The ten people profiled in the book are the following:
- Sen. Mark Kelly (D-Ariz.)
- Rep. Jared Golden (D-Maine)
- Gov. Mikie Sherill (D-N.J.)
- Rep. Don Bacon (R-Neb.)
- Sen. Todd Young (R-Ind.)
- Rep. John James (R-Mich.)
- Rep. Brian Fitzpatrick (R-Pa.)
- Gov. Wes Moore (D-Md.)
- Rep. Dan Crenshaw (R-Texas)
- Rep. Seth Moulton (D-Mass.)
When asked what made him want to write about them, Barcott said:
"I've been leading With Honor. I co-founded it with the late David Gergen and another Marine that I served with during the Iraq and Afghanistan wars, about eight years ago, and through that period of time, we've helped recruit and train and help elect Veterans that take our pledge to serve with integrity, civility, and courage, including the courage to work across party lines at a difficult time to do so. Through that process, I've gotten to know many of them quite well, and so what I decided to do was select 10, an even balance of five and five, all of whom were in office at a very difficult, challenging time for the country, and really unpack where their courage came from, and then look at moments of courage, both in military service as well as in politics and elected office. Sometimes that courage is quieter, it's more of a moral courage versus a physical courage, which they may have encountered in the military, but that was the- that was my approach to this book, which I've written principally for students. I'd like to see more students being able to study courage. I've defined courage as a form of service, that it is taking risk in the service of something larger than yourself. It's not self-interested, it's serving what's referred to oftentimes as the common good."
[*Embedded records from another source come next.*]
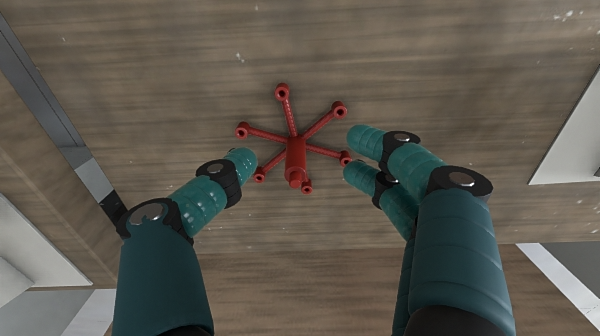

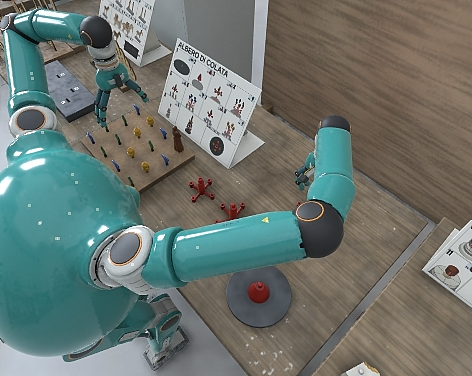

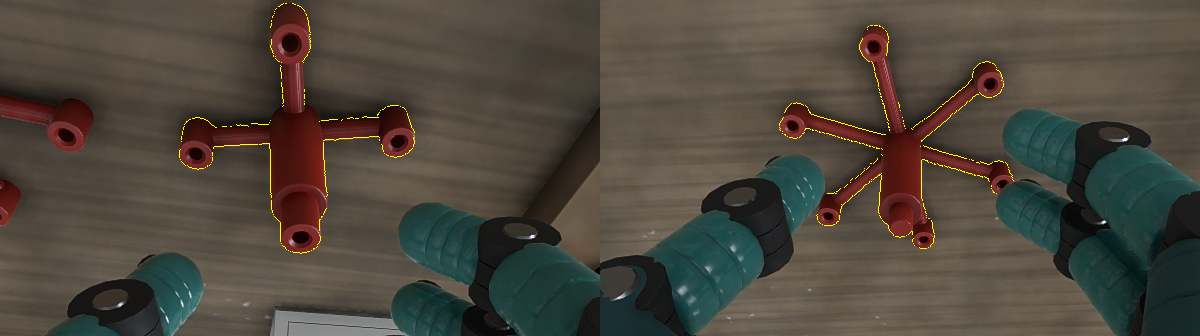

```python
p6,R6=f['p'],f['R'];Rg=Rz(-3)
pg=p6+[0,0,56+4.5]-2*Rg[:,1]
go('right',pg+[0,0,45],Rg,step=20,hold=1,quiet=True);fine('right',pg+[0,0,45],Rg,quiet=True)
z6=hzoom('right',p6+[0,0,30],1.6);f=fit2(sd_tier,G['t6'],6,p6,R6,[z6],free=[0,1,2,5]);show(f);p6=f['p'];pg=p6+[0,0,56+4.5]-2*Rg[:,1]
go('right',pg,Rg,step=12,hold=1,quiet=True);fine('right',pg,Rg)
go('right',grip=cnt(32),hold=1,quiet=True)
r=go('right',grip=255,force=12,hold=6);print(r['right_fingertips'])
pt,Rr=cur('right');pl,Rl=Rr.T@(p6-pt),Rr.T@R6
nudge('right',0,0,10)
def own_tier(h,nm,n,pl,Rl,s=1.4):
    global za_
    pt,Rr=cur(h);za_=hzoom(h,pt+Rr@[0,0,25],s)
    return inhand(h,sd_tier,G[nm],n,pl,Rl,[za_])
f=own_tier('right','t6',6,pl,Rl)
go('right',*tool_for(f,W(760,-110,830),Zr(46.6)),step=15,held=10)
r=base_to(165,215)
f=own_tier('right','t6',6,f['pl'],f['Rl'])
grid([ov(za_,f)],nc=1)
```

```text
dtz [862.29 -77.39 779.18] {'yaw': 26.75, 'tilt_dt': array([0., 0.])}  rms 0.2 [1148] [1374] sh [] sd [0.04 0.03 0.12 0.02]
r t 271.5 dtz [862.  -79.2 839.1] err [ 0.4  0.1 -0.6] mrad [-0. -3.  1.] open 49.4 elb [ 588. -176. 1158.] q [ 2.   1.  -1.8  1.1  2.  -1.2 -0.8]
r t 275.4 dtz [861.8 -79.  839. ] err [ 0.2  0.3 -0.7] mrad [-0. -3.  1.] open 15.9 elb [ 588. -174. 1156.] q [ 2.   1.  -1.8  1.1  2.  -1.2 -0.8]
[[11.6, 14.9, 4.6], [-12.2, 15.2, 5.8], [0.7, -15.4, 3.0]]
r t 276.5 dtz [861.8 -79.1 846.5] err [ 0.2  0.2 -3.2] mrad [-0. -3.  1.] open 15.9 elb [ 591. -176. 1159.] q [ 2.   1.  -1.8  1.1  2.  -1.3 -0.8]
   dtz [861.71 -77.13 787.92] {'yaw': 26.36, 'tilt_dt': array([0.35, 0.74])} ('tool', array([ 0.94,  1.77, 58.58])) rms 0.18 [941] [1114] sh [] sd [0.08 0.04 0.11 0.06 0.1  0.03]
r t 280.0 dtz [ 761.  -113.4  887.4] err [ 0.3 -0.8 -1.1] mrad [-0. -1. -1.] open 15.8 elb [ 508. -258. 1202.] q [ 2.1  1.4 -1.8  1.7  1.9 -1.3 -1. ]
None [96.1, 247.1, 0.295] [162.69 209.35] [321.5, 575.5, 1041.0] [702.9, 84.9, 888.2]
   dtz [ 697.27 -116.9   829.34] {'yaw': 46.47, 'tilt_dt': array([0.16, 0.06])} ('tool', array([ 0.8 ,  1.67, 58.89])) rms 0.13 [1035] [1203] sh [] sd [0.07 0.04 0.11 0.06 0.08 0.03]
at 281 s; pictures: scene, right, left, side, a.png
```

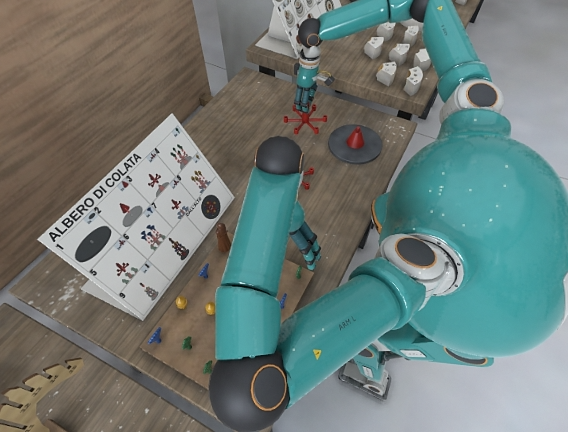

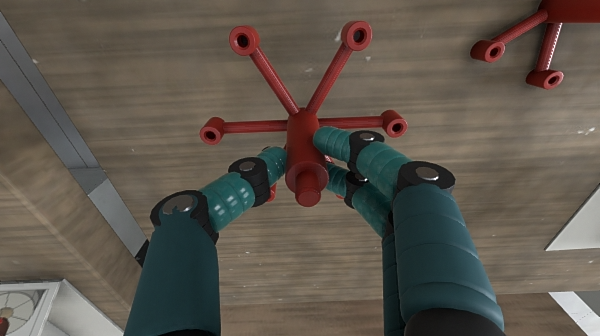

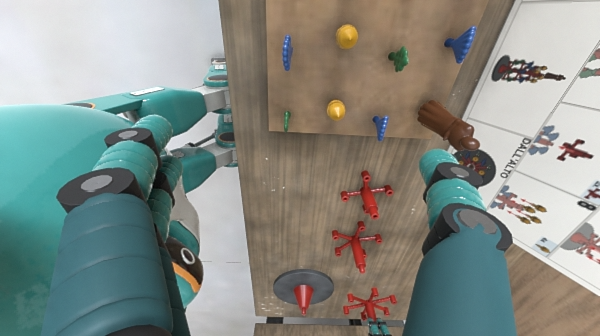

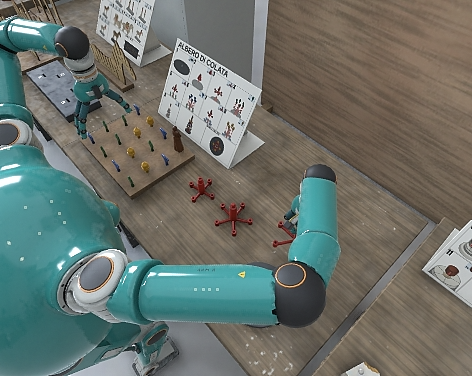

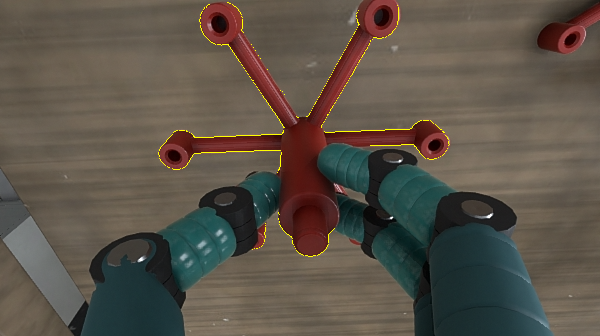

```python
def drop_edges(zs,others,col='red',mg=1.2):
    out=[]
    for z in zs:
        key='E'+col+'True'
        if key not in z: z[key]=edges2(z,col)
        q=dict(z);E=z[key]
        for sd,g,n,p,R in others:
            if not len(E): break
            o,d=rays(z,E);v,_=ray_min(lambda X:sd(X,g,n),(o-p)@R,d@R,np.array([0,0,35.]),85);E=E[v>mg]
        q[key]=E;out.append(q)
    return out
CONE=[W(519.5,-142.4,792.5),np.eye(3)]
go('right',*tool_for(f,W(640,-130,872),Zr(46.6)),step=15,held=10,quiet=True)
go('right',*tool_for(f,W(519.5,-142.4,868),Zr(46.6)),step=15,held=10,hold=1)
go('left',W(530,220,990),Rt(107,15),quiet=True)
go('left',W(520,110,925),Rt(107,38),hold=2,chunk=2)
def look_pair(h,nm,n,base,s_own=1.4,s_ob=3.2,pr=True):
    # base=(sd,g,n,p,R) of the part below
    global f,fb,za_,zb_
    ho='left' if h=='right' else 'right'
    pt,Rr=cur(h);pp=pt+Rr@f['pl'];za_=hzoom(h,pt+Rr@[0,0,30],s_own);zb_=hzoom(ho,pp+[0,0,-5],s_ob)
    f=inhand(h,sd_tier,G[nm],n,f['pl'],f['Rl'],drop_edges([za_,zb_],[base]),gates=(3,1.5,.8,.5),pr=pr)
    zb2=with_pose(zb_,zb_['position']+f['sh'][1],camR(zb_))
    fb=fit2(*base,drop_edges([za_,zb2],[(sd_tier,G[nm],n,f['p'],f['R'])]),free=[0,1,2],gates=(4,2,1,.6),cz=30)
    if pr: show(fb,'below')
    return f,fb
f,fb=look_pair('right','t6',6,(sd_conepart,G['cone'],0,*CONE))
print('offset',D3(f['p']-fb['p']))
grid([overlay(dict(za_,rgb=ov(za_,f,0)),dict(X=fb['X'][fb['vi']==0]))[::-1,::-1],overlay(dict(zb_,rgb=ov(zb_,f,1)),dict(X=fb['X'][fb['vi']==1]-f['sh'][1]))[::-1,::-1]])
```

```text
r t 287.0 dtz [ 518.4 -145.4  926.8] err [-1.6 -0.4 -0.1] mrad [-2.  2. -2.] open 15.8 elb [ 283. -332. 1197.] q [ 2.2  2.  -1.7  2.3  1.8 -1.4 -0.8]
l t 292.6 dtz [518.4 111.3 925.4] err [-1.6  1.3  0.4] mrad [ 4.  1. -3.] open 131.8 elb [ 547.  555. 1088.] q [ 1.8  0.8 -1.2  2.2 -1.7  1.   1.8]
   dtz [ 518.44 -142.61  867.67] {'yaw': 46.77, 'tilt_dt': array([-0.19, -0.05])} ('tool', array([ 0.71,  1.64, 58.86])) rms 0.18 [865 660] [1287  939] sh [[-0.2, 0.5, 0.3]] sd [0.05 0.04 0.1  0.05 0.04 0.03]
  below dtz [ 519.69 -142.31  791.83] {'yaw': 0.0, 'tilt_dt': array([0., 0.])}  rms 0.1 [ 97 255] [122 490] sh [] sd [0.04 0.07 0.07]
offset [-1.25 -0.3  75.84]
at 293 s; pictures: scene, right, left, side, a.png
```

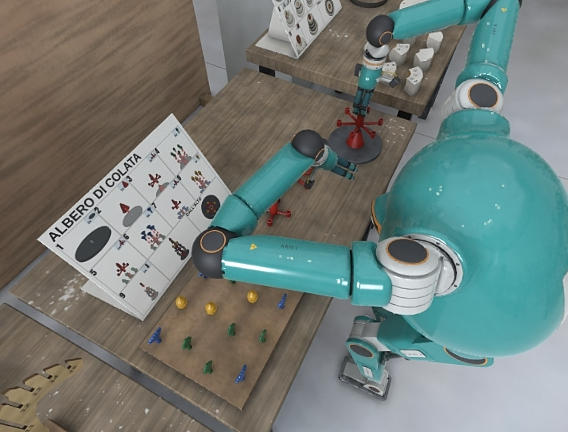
Brennan brought up a Pew Research poll saying 17% of Americans trust the government while also bringing up a CBS News poll saying the younger generation is dispirited and are anxious about their futures.
This prompted her to ask Barcott how he will inspire them to join a system they believe is broken, to which he said:
"I think a lot of young people are, they're feeling lonely. There's a lack of a sense of purpose. One of the great things that I found through military service was that it gives you, it gives you some...a sense of something larger than yourself and a common mission with Americans from all different walks of life. So one of the key takeaways for the book is to find a route into public service, and that's one of the goals with this. The Veterans, and the book obviously focuses on Veterans, we have a partnership With Honor, the nonprofit that I lead, of which the proceeds of this book go to, it partners with Gallup every year and trust and measures the trust in veterans. And Veterans is one of the few groups within the United States, nurses is the other, that has particularly high trust across party lines. Again, I think that's because of the service mentality and that's a special thing and something that we need to, you know, safeguard."
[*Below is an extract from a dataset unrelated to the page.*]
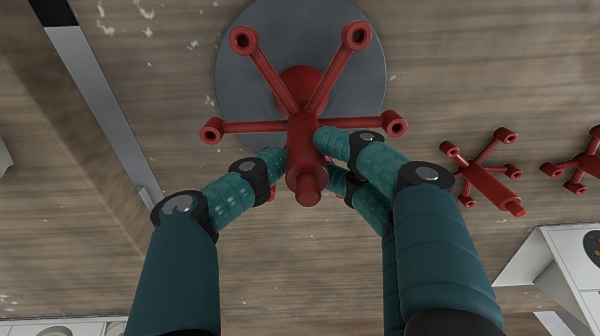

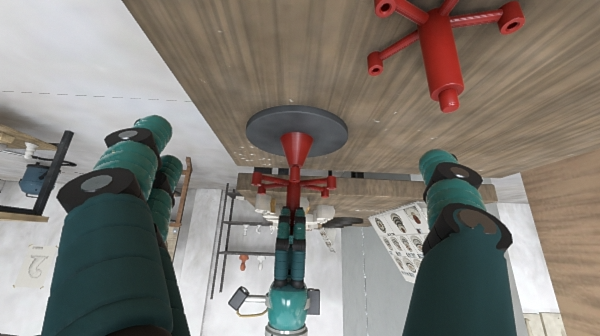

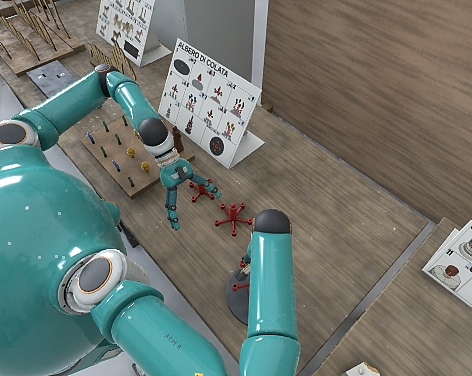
Brennan then asked Barcott if he's worried that we are at a point where moral courage is nearly impossible to fill, and he said:
"The forces are really going against us, and most Americans want courage, but feel like they see very little of it, or none of it. And what I wanted to shine a light on is to say that this still exists. It still exists, here are 10 examples of it. It's hard. We need to celebrate it when it arises. And yeah, many concerns about the overall sort of structural factors that are making this more difficult, because people are humans, you know. We're all flawed. These 10 are not perfect. There are many things that they do that, you know, folks will disagree with by nature, because half of them are on one part side and half are on the other."
"Courage Can Save Us: Ten Extraordinary Americans and the Fight for Our Future" will be released Tuesday in bookstores and online.